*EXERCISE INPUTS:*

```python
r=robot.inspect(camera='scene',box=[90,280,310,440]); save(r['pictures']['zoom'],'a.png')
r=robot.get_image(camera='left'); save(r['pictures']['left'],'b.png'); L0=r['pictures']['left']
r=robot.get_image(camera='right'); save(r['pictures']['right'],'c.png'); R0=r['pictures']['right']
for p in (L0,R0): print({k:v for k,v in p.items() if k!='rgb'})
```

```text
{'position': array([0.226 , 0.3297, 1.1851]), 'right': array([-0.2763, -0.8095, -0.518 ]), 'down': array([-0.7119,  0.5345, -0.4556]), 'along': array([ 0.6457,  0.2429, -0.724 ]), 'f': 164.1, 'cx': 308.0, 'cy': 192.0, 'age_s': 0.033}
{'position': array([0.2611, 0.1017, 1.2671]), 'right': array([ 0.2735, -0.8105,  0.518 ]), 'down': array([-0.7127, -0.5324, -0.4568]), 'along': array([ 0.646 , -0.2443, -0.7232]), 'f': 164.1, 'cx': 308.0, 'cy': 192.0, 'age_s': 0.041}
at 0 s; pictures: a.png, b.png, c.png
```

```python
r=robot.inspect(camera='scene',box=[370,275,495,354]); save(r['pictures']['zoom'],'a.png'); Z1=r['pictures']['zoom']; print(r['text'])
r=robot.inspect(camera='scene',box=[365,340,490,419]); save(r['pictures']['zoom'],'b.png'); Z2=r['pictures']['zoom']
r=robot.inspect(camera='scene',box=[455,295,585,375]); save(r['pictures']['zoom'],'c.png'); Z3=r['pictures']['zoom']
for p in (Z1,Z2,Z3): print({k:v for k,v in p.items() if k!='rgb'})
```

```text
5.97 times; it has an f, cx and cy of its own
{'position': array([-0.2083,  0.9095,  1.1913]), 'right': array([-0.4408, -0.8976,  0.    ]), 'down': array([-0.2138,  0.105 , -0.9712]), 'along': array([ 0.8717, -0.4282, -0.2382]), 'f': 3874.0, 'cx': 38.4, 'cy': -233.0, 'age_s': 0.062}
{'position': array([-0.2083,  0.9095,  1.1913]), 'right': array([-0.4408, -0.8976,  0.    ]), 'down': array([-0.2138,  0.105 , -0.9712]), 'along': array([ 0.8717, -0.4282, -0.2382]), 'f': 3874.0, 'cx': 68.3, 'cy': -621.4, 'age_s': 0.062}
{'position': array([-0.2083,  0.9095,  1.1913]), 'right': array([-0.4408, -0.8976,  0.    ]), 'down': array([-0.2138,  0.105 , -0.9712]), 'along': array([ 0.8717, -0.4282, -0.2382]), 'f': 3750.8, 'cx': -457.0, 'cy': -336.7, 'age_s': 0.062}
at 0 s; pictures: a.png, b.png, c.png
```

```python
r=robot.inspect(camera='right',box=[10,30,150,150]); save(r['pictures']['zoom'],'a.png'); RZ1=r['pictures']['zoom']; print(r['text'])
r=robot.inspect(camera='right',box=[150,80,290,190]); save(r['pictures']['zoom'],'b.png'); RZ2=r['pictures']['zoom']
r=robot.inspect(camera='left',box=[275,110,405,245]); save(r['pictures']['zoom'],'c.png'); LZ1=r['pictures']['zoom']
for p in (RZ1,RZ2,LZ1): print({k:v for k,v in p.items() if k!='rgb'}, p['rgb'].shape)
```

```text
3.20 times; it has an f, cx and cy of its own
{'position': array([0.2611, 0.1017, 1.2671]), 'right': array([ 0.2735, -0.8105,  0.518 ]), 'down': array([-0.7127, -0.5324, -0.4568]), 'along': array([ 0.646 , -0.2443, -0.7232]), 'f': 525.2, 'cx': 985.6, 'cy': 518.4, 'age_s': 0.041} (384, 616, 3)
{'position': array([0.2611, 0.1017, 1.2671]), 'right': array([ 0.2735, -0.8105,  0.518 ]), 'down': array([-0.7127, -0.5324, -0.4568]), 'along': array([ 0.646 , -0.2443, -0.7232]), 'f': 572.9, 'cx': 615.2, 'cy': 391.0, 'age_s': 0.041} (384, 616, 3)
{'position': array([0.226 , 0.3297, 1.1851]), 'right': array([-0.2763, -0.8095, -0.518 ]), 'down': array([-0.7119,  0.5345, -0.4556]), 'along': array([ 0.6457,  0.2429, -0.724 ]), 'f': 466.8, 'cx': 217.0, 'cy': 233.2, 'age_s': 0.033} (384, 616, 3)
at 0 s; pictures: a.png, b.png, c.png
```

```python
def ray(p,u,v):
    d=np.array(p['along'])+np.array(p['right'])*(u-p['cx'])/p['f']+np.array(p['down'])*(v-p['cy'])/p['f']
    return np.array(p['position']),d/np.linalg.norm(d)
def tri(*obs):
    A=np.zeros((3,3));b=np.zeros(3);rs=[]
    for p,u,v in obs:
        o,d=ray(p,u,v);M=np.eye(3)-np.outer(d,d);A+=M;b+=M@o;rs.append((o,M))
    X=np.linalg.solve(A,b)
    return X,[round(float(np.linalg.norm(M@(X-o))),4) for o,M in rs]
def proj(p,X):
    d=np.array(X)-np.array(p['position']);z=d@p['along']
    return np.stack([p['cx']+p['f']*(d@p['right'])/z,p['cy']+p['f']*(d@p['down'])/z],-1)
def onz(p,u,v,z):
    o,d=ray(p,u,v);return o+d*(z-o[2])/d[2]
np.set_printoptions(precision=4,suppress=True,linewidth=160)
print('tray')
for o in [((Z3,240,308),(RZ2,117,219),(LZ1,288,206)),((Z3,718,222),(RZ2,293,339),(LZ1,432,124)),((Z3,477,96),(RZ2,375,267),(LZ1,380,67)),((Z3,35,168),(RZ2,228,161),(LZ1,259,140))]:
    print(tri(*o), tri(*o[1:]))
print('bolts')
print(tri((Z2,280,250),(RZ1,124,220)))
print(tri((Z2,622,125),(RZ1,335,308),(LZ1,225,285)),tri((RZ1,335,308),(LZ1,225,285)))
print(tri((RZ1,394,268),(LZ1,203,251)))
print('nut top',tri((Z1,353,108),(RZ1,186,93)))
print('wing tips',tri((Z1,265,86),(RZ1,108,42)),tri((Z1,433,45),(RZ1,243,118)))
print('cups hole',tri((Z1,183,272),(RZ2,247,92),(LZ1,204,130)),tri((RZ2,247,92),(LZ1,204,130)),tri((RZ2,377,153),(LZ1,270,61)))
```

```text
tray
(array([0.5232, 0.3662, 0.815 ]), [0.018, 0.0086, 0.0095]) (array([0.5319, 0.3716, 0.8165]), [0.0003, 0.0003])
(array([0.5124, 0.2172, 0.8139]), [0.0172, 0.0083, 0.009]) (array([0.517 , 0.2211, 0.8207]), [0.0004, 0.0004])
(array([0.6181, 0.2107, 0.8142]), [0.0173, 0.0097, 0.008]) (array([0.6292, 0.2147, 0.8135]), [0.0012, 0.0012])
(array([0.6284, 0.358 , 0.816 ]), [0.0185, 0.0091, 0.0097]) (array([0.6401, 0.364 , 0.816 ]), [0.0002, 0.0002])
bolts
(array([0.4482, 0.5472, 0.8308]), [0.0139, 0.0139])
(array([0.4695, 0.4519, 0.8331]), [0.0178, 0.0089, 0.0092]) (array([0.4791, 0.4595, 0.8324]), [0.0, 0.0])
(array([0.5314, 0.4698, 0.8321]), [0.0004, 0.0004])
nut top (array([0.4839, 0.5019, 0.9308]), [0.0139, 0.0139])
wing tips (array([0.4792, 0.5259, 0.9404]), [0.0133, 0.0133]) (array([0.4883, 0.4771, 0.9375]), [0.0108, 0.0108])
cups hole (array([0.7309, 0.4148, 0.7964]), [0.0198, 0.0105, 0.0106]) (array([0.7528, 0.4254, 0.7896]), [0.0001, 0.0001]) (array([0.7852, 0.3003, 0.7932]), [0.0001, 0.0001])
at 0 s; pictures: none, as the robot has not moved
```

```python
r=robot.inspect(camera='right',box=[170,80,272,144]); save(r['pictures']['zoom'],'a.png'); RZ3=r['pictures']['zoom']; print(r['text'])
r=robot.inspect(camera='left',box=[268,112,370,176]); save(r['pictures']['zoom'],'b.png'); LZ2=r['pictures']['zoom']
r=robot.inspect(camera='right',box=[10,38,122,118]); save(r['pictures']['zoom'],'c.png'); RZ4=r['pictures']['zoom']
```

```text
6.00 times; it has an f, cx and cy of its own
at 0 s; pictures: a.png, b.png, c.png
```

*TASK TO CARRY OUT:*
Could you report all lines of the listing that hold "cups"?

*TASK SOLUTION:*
print('cups hole',tri((Z1,183,272),(RZ2,247,92),(LZ1,204,130)),tri((RZ2,247,92),(LZ1,204,130)),tri((RZ2,377,153),(LZ1,270,61)))
cups hole (array([0.7309, 0.4148, 0.7964]), [0.0198, 0.0105, 0.0106]) (array([0.7528, 0.4254, 0.7896]), [0.0001, 0.0001]) (array([0.7852, 0.3003, 0.7932]), [0.0001, 0.0001])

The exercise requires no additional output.